Nrf-2 is a member of Cap’n‘Collar family exerting function as a basic leucine zipper transcription factor,¹⁴ which is one of the key molecules in the maintenance of cellular homeostasis activated by various stimuli. Nrf-2 activity insufficiency, such as decreased clearance of ROS or misfolded and aggregated proteins, is engaged in the etiology of DM and its complications, which is proved by lower levels of Nrf-2 in diabetes. In the case of acute hyperglycemia, increasing levels of Nrf-2 protects against the onset of diabetes and its complications.³⁴ However, Nrf-2 is downregulated in chronic or persistent hyperglycemia and diabetic complications.³⁴ Nrf-2 has emerged as a hopeful target to the prevention of DPN.⁴¹⁴ Studies have shown that Nrf-2 and its target gene were activated with the protective effects of melatonin,³⁶ rutin,¹⁰ and fisetin³⁷ against streptozotocin-induced DM and DPN. Epalrestat,³⁸³⁹ which is used in the treatment of DPN, leads to upregulated HO-1, CAT, and SOD levels in a Nrf-2-dependent manner.
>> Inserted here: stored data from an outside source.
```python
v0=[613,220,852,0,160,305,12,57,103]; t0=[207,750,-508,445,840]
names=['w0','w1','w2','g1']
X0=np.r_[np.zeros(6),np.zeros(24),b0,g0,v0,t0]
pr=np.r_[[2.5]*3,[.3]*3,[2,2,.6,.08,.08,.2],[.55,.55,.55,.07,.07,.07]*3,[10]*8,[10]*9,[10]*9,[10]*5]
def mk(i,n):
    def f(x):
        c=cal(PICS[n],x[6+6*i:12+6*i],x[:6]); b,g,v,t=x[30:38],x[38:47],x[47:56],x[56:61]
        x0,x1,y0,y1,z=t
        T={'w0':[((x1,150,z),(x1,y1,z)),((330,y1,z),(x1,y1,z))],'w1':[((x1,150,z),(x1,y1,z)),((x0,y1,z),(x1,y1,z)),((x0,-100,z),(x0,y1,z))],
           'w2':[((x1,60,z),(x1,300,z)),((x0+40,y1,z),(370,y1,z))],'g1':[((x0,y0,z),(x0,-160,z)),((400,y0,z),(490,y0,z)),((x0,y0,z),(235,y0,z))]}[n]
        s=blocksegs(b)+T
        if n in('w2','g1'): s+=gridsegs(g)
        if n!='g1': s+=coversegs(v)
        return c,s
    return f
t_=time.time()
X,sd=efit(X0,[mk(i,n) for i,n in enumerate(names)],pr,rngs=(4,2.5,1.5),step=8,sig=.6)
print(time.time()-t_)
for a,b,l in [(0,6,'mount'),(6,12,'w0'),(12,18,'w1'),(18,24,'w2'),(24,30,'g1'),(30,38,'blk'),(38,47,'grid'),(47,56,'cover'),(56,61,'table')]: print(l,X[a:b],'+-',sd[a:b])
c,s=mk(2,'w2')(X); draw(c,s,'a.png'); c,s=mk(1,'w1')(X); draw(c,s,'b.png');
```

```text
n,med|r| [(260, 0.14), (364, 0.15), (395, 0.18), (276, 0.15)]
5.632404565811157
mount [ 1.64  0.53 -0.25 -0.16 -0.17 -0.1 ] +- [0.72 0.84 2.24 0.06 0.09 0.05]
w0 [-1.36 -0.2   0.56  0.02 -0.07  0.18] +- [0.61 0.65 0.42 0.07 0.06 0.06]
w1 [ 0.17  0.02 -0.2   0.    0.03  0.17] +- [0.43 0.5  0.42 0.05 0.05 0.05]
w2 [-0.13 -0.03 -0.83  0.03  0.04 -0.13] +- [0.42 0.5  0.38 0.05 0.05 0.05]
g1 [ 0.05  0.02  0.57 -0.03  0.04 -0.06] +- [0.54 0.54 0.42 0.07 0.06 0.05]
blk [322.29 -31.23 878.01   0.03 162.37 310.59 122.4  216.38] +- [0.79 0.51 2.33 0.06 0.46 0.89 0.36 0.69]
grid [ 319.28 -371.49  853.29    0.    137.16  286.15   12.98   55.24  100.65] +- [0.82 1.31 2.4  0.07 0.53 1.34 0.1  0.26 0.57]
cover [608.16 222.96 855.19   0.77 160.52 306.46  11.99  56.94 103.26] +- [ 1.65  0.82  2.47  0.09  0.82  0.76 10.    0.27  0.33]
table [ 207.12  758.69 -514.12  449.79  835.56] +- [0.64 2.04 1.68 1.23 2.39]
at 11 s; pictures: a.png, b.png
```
Activated Nrf-2 could reduce cellular distress, increase insulin sensitivity, and preserve β-cell function, to play a protective role.⁴¹ In the present study, inhibition of Nrf-2 was observed due to persistent hyperglycemia, which is consistent with previous findings.³⁵⁴⁰ Hydrogen application could activate the Nrf-2 pathway in neurons in DPN. Furthermore, HO-1 and CAT expression was also increased after hydrogen administration, which is thought to be one of the causes of the antioxidant capacity of Nrf-2 activation.⁴¹]

Hydrogen can alleviate hyperglycemia-induced DPN, inhibit oxidative stress, improve antioxidant capacity, and prevent peripheral nerve injury through the Nrf-2 signaling pathway. Here are the limitations of this study. Firstly, there is a lack of experiments on the exact molecular mechanism of hydrogen in DPN. Second, the role of Nrf-2 signaling pathway in the beneficial effects of hydrogen needs further investigation.